Faltas de respeto

De vez en cuando alguien se queja de que alguien “le falta al respeto a los canarios”. No hace mucho, sin necesidad de ir más lejos, el director de un periódico canarión utilizó tan socorrida —a la vez que manoseada— expresión para referirse al presidente de Repsol a cuenta de unas manifestaciones postreras de este señor sobre las prospecciones petrolíferas a 60 kilómetros de las costas isleñas más próximas. Ahora ha sido un político de renombre —aunque apeado de la política con una patada donde la espalda pierde su casto nombre— quien se queja de que Rajoy —o “Madrid”, por mencionar otro mantra del nacionalismo vernáculo— les falta al respeto a los canarios a cuenta del telurio.

Faltas de respeto siempre las ha habido. Eso sí, puestos a ordenarlas —o clasificarlas— por su importancia, no sé si sería mayor la conducta indecorosa ante la dignidad debida a todos los isleños que lleva cometiendo Coalición Canaria desde hace veintitantos años —casi treinta— con los “ejemplares” logros conseguidos en educación, sanidad, empleo, cohesión social y algún que otro etcétera.

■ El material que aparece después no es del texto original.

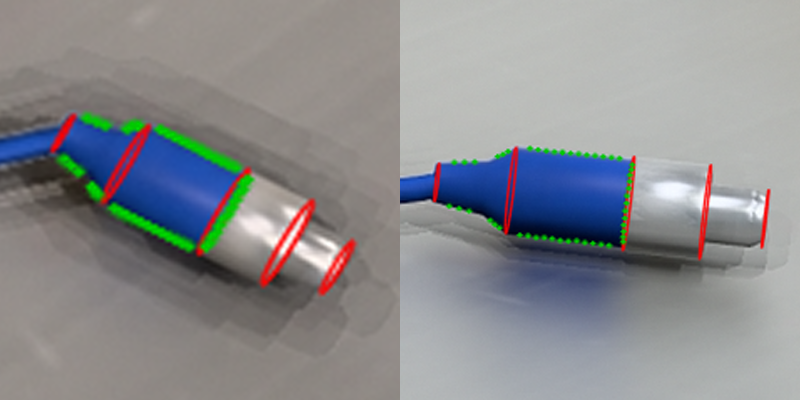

Porque, si no me falla demasiado la memoria reciente, estamos en el pelotón de cabeza del fracaso escolar español —que a su vez lidera la pifia educativa en Europa—, nuestras listas de espera para recibir atención sanitaria especializada son de las más largas de España —asunto en el que nos equiparamos a los catalanes; ¿por qué será?—, ostentamos las mayores tasas de desempleo —sobre todo el juvenil— de un país que, de nuevo, se sitúa a la cabeza del ranking europeo al respecto y nuestro orgullo como pueblo, por así decirlo, tampoco está para muchos trotes, si exceptuamos al mago que el otro día descalabró el jardín del edificio en el que vivo mientras mencionaba el inalienable derecho de “pisar su tierra canaria”. Que así sea.

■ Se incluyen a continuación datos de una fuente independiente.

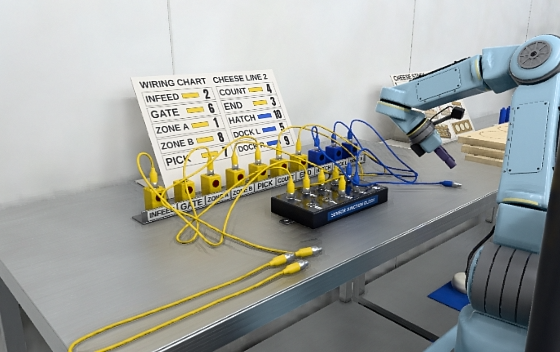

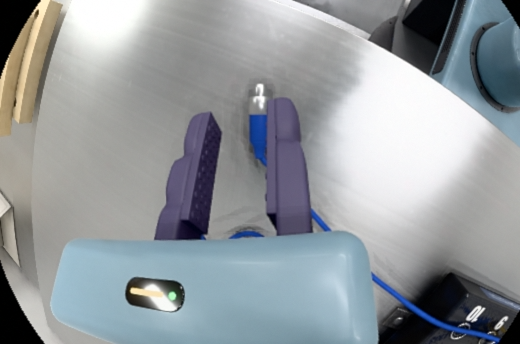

Cabría deducir de lo anterior, en el supuesto de que hubiese escrito lo anterior con la intención de destilar alguna conclusión, que Fernando Clavijo es un paladín más —acaso el último hasta ahora, pero no el último definitivo— de este ultraje continuo y considerable a la dignidad de los canarios. Falsa tesis, me apresto a precisar, porque el actual presidente del Gobierno regional ha conseguido la innegable proeza de anular por completo cualquier afección social que padezcan estas islas. Revelado como un auténtico mago de la política —y no precisamente en el sentido que se usaba tal término con su antecesor—, ha conseguido Clavijo rodear al archipiélago de una atmósfera inerte en la que resulta imposible, por no decir indeseable, cualquier reacción ante la más osada de las felonías políticas, incluida la manifiesta incapacidad de su Ejecutivo para resolver el más irrisorio de nuestros problemas. Una forma suave, y hasta educada, de decir que a los canarios les mean encima sus propios gobernantes sin que la micción les resulte oprobiosa; más bien, todo lo contrario.

En definitiva, enhorabuena para un presidente que, además de todo lo demás, ha conseguido que Rajoy lo llame a él, y no al señor Antona —hay tontos útiles pero también menudean los inútiles— cuando quiere enterarse de algo sobre Canarias y también, por qué no, cuando quiere que se haga algo en Canarias.